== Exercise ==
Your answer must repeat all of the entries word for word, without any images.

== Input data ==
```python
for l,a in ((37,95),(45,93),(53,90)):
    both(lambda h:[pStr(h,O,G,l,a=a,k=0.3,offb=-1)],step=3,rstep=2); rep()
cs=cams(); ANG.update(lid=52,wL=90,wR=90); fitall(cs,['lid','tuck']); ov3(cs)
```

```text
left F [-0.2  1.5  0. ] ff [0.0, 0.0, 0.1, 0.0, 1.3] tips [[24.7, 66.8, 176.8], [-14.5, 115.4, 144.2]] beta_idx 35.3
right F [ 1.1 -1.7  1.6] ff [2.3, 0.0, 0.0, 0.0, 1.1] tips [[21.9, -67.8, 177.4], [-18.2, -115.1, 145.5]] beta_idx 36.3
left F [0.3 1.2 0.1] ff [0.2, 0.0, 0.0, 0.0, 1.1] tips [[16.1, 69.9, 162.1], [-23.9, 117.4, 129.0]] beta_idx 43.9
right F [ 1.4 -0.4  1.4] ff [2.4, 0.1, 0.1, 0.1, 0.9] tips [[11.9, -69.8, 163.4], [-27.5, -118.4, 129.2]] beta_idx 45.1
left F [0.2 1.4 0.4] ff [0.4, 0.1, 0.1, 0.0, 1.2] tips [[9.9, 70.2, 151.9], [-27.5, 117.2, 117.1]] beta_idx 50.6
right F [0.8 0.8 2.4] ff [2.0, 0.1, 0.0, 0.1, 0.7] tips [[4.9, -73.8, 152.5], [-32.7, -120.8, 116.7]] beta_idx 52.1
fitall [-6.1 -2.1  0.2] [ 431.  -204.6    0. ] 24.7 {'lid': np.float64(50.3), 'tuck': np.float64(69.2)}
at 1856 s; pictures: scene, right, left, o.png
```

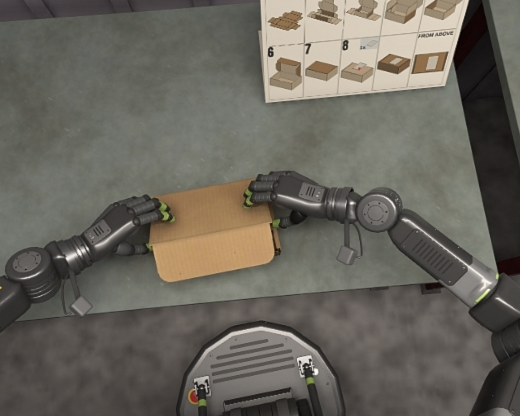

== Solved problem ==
```python
for l,a in ((37,95),(45,93),(53,90)):
    both(lambda h:[pStr(h,O,G,l,a=a,k=0.3,offb=-1)],step=3,rstep=2); rep()
cs=cams(); ANG.update(lid=52,wL=90,wR=90); fitall(cs,['lid','tuck']); ov3(cs)
```

```text
left F [-0.2  1.5  0. ] ff [0.0, 0.0, 0.1, 0.0, 1.3] tips [[24.7, 66.8, 176.8], [-14.5, 115.4, 144.2]] beta_idx 35.3
right F [ 1.1 -1.7  1.6] ff [2.3, 0.0, 0.0, 0.0, 1.1] tips [[21.9, -67.8, 177.4], [-18.2, -115.1, 145.5]] beta_idx 36.3
left F [0.3 1.2 0.1] ff [0.2, 0.0, 0.0, 0.0, 1.1] tips [[16.1, 69.9, 162.1], [-23.9, 117.4, 129.0]] beta_idx 43.9
right F [ 1.4 -0.4  1.4] ff [2.4, 0.1, 0.1, 0.1, 0.9] tips [[11.9, -69.8, 163.4], [-27.5, -118.4, 129.2]] beta_idx 45.1
left F [0.2 1.4 0.4] ff [0.4, 0.1, 0.1, 0.0, 1.2] tips [[9.9, 70.2, 151.9], [-27.5, 117.2, 117.1]] beta_idx 50.6
right F [0.8 0.8 2.4] ff [2.0, 0.1, 0.0, 0.1, 0.7] tips [[4.9, -73.8, 152.5], [-32.7, -120.8, 116.7]] beta_idx 52.1
fitall [-6.1 -2.1  0.2] [ 431.  -204.6    0. ] 24.7 {'lid': np.float64(50.3), 'tuck': np.float64(69.2)}
at 1856 s; pictures: scene, right, left, o.png
```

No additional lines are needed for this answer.